Ultra-narrowband terahertz circular dichroism driven by planar metasurface supporting chiral quasi bound states in continuum

TL;DR

This paper demonstrates ultra-narrowband terahertz circular dichroism using a planar silicon metasurface supporting high-Q quasi-bound states in continuum, enabling precise wave control at very narrow linewidths.

Contribution

It introduces a novel planar silicon metasurface design supporting symmetry-protected and parameter-tuned quasi-BICs for ultra-narrowband THz chirality.

Findings

Achieved linewidth below 0.06 GHz with a quality factor of 10^4.

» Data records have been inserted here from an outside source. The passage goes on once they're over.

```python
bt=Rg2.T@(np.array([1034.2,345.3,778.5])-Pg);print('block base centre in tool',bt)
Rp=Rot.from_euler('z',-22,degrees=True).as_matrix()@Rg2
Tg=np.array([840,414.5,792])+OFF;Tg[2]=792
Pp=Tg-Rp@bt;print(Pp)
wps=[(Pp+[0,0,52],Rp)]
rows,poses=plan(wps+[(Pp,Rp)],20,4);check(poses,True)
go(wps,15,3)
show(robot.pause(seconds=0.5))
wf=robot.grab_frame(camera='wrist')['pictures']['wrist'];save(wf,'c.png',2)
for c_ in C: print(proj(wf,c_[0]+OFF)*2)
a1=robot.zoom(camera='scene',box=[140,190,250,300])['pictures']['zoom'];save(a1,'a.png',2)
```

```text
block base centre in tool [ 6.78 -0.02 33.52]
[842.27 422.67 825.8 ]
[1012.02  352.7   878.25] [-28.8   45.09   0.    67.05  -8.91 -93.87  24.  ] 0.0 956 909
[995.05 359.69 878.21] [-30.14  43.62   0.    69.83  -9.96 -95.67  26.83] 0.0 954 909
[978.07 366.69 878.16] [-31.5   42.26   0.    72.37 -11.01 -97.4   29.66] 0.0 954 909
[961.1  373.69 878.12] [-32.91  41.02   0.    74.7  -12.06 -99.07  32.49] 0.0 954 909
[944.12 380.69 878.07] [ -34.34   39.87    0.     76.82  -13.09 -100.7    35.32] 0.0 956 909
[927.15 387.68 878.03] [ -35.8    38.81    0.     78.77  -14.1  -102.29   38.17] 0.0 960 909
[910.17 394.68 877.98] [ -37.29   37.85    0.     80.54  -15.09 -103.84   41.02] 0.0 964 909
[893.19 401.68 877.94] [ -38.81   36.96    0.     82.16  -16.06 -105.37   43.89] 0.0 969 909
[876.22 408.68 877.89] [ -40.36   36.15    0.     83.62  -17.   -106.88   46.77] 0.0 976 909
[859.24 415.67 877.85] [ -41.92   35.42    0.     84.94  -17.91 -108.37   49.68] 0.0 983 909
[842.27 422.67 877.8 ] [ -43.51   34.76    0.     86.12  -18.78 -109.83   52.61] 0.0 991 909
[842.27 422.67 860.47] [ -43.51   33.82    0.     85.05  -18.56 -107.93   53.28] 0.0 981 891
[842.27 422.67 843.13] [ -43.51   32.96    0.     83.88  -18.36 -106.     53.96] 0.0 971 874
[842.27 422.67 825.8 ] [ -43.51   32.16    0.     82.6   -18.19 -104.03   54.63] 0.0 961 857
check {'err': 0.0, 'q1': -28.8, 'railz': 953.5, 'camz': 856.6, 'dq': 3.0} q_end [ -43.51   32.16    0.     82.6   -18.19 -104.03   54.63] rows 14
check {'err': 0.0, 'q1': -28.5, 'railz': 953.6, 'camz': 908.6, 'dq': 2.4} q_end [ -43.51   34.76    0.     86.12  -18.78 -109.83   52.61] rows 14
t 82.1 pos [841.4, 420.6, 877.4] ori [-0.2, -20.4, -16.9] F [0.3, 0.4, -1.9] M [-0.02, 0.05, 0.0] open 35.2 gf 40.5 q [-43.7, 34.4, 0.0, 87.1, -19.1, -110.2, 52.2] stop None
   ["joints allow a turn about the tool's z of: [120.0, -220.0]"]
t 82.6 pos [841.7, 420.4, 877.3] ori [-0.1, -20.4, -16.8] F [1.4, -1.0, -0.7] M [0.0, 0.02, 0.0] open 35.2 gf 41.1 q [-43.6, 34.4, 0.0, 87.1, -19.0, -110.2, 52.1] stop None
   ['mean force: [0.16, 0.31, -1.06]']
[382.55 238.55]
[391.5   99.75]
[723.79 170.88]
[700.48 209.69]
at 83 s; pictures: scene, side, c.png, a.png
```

Demonstrated controllable THz circular dichroism at ultra-narrow bandwidths.

Validated the effectiveness of quasi-BIC in enhancing THz wave manipulation.

Abstract

Terahertz (THz) chirality pursues customizable manipulation from narrowband to broadband. While conventional THz chirality is restricted by non-negligible linewidth and unable to handle narrowband well. Recently, the concept "quasi bound states in continuum" (quasi-BIC) is introduced to optics resonance system whose the quality factor can be extremely high with the ultra-low radiative loss, thus providing a conceptual feasibility for wave control with ultra-narrow linewidth. Herein, we construct quasi-BIC in a planar all-silicon THz metasurface with in-plane C2 and mirror symmetries breaking. Such system not only exposes the symmetry-protected BIC, but also exposes the parameter-tuned BIC assigned to single resonance type. An extremely narrow linewidth (below 0.06 GHz) with high quality factor (104 level) is obtained at quasi-BIC frequency, which achieves the ultra-narrowband THz chirality.